Robot à peau artificielle : évaluation humaine des réflexes tactiles de retrait

Une équipe de recherche a testé trois stratégies de réflexe de retrait pour un bras robotique entièrement recouvert d'une peau tactile sensible à la pression, s'inspirant du mécanisme biologique de nociception qui relie une stimulation nocive à une réaction de protection.

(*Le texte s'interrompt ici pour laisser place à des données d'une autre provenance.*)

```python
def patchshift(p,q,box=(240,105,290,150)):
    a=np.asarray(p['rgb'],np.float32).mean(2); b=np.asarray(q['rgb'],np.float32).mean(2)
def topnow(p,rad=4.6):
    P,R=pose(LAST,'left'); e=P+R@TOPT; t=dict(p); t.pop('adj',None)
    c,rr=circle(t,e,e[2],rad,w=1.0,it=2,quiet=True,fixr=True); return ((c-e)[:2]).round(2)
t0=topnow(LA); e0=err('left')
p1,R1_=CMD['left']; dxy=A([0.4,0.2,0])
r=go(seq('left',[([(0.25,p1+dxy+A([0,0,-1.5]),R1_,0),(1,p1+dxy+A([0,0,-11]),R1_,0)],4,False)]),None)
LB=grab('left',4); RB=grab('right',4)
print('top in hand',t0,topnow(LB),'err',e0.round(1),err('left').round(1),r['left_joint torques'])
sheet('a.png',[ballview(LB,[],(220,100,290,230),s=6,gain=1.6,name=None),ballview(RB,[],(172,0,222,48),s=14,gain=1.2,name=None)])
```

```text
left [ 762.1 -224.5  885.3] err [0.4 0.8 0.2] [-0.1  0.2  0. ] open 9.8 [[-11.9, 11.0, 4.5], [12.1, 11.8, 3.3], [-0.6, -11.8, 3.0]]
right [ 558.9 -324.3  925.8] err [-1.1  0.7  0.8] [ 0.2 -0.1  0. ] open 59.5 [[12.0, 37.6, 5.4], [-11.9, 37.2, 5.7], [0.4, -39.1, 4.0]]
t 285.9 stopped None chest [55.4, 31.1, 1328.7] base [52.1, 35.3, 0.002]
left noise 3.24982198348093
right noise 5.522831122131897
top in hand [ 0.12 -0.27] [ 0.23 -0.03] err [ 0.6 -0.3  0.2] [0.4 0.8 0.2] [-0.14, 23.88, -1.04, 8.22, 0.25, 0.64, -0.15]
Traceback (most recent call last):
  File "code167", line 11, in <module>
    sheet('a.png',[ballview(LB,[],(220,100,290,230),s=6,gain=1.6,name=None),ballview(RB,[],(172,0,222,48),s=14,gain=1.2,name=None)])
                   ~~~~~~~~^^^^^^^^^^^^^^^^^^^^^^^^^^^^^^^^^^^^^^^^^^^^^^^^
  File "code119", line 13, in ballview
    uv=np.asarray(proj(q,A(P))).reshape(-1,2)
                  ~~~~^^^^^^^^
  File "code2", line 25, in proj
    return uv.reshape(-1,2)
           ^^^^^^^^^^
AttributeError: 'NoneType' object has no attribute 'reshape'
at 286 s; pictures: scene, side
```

Le système convertit la pression détectée sur la peau du robot en un "gain de douleur" scalaire via un modèle continu non linéaire, puis déclenche l'un des trois comportements : un réflexe uniforme qui rétracte quatre articulations vers la base du bras quel que soit le point de contact, un réflexe bio-inspiré dérivé des caractéristiques du réflexe de retrait humain et dépendant de la localisation du contact, et un réflexe en espace cartésien qui retire le bras le long de la normale à la surface touchée. Un contrôleur de réflexe interrompt la tâche en cours, exécute le retrait, puis ramène le bras à sa position initiale. Quinze participants ont évalué ces comportements via le questionnaire Godspeed, des échelles maison de naturel perçu et de sécurité, et des comparaisons en choix forcé. Résultat contre-intuitif : le réflexe uniforme, le plus simple et le moins biomimétique, a été jugé le plus sûr, le plus naturel et le plus humain par les participants, devançant les deux alternatives plus sophistiquées sur les sous-échelles d'anthropomorphisme, d'animacité et de sympathie. Le réflexe cartésien a été perçu comme la réaction la plus appropriée au toucher, tandis que le réflexe bio-inspiré n'a dominé sur aucun critère. Pour les concepteurs de cobots et de bras à peau tactile, ce résultat suggère que la prévisibilité du mouvement compte davantage que la fidélité biologique dans l'acceptation utilisateur, un enseignement à contre-courant de l'hypothèse répandue selon laquelle imiter le vivant améliore automatiquement l'interaction homme-robot. Les auteurs attribuent la contre-performance du réflexe bio-inspiré à l'écart d'incarnation entre un bras robotique et un bras humain, les attentes des utilisateurs envers un manipulateur industriel différant de celles envers un membre biologique. Ce travail s'inscrit dans la recherche croissante sur les peaux robotiques tactiles pleine surface et la sécurité physique homme-robot, et ouvre la voie à des études complémentaires sur la personnalisation des réflexes selon le contexte d'usage ou le type de robot.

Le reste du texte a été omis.